Il sistema David O. Russell è facile da riconoscere. Si regge essenzialmente sull’alchimia che la regia e la macchina da presa riesce di volta in volta a creare con gli attori e il testo della sceneggiatura. A seconda dei casi funziona bene (Il lato positivo), benissimo (American HustleL’apparenza inganna) e in alcuni gira semplicemente a vuoto (Le strane coincidenze della vita). A Russell sostanzialmente piace giocare con un’idea di cinema a suo modo semplice ma che nel quadro del cinema statunitense attuale funziona come una sorta di incanto ingenuo retroattivo. Per godere infatti della «vera» storia dell’inventrice del vilissimo mocio, una scommessa per la quale, inutile negarlo, è necessario una particolare dose di sfacciato coraggio, bisogna semplicemente arrendersi all’euforico entusiasmo di Russell che, incurante delle critiche, continua film dopo film a fare le cose che lo divertono di più.

È evidente che si tratta di un’idea di cinema sostanzialmente autoreferenziale che gode, indifferente all’obiezione che non lo dovrebbe fare, e che soprattutto non ne ha alcuna ragione per farlo, delle motivazioni che lo rendono possibile. Eppure non si può non tacere della straordinaria capacità strettamente tecnica di Russell di orchestrare il racconto con un’abilità pressoché diabolica nel suo spudorato virtuosismo esibito. Succedono più cose nei primi ventisette minuti di Joy che in un qualsiasi altro film dalle medesime ambizioni commerciali attualmente in circolazione.

L’abilità con il quale il regista mette in scena un universo che sembra essere la versione blanda di un incubo borghese sciacquato all’acqua di rose di un John Waters pacificato, permettendo all’universo delle soap opera di entrare e uscire dalla vita dei protagonisti, creando in questo modo un effetto sottilmente allucinatorio, non è assolutamente merce comune.

Inutile sottolineare che quello di Russell è piacere sottilmente sovversivo nell’avvelenare la glassa caramellosa con la quale si compiace di ricoprire le sue immagini. Soprattutto il rapporto fra sonoro e immagini è gestito in maniera attenta e sottilmente disgiunto. E tutto ciò è solo nella prima mezz’ora.

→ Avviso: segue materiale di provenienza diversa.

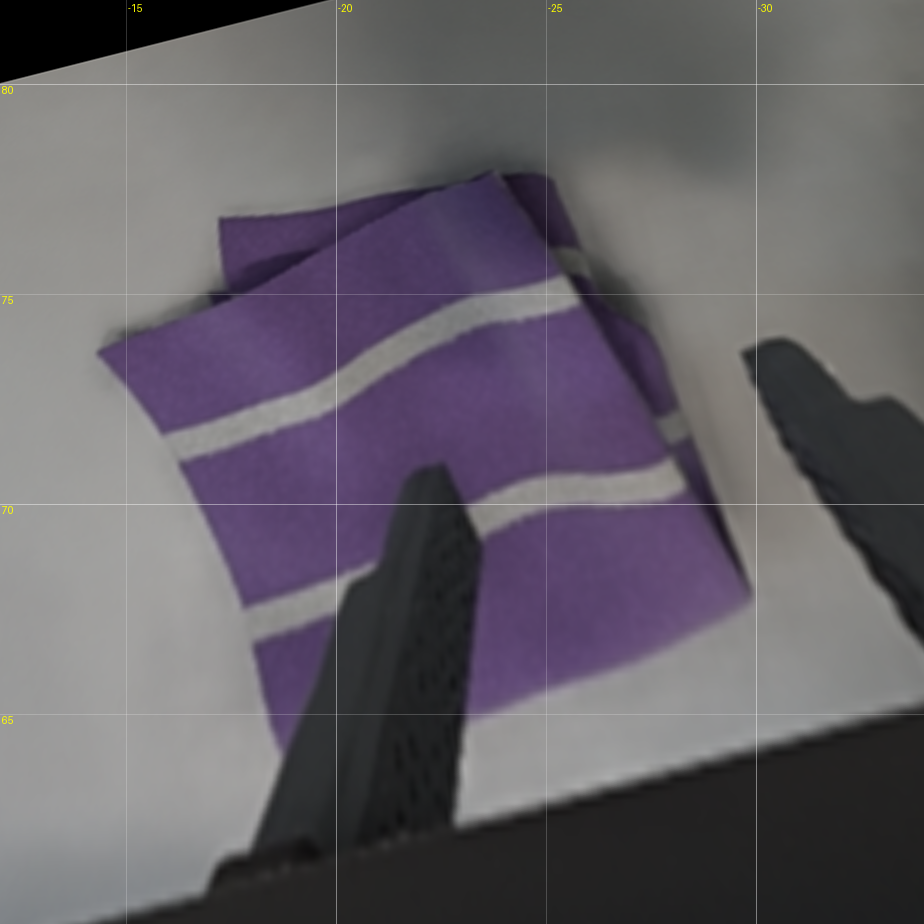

È altrettanto vero che progressivamente il film s’incunea in una narrazione più tradizionale e che il gioco degli attori si fa più compiaciuto. D’altronde tenere in piedi un simile registro che corteggia spudoratamente il kitsch – intuito come forma di un sentire piccolo borghese di provincia – senza sbandare di tanto in tanto è impresa che riesce solo ai più dotati. Ciò che tiene viva l’attenzione è il tentativo costante, quasi contro la materia del film stesso, di reinventare lo spazio dell’ansia di rivalsa borghese frustrata da una vita di fallimenti.

In questo senso il cast offre molti motivi di puro piacere (se visto in originale, va da sé…). A prescindere da Jennifer Lawrence, sempre in palla, come non ammirare Virginia Madsen e Diane Ladd che indossano l’aura dei loro giorni migliori con una dolente dignità elegante che fa il paio solo con la glaciale fissità di Susan Lucci e Laura Wright (le Danica e Clarinda della vera/falsa soap opera).

Persino le smorfie autunnali di Robert De Niro per una volta trovano una ragione d’essere più convincente del solito. Joy, a conti fatti, non è altro che la versione attuale e adeguata al cinema hollywoodiano d’oggi di un sogno americano un po’ inacidito, dove lo sberleffo agrodolce di Russell riscalda quasi come l’ottimismo doc di Frank Capra (basti pensare alla polizia che sequestra i mocio illegali). Certo, tutto può risultare persino irritante o indigesto. Eppure: il film di Russell funziona e a tratti persino molto bene (basti pensare a Edgar Ramirez). Non sarà un’idea di cinema rivoluzionaria; ma se funziona perché preoccuparsi di ripararla?